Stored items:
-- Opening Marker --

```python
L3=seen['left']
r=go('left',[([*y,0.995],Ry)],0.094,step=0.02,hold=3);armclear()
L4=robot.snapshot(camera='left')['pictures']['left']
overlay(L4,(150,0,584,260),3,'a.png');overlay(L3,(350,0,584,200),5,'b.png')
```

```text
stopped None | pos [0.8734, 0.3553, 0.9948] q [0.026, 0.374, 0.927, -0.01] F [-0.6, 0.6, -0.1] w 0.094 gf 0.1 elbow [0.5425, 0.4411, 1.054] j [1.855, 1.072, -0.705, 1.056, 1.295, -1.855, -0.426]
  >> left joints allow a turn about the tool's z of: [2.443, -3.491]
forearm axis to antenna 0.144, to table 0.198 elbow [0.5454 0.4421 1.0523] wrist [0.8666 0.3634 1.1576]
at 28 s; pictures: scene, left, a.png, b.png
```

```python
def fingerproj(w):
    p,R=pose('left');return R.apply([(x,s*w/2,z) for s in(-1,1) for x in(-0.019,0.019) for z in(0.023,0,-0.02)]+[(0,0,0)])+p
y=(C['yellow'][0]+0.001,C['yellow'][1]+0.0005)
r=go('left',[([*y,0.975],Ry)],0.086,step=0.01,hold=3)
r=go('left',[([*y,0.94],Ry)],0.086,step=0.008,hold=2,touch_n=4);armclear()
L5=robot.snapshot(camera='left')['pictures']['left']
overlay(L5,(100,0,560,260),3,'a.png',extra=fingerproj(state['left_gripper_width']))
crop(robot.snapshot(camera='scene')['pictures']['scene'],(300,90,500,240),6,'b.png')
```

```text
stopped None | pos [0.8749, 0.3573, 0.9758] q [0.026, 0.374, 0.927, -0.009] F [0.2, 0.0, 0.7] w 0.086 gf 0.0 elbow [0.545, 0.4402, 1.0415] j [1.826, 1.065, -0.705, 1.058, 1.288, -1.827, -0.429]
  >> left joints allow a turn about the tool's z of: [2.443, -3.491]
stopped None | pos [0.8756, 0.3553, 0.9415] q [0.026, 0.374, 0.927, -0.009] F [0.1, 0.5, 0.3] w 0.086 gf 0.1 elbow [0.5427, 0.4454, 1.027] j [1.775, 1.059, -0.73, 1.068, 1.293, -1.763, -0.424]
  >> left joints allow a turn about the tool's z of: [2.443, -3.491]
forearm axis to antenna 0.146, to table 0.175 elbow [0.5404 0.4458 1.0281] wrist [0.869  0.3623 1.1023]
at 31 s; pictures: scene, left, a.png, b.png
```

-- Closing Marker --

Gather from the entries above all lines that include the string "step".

r=go('left',[([*y,0.995],Ry)],0.094,step=0.02,hold=3);armclear()
r=go('left',[([*y,0.975],Ry)],0.086,step=0.01,hold=3)
r=go('left',[([*y,0.94],Ry)],0.086,step=0.008,hold=2,touch_n=4);armclear()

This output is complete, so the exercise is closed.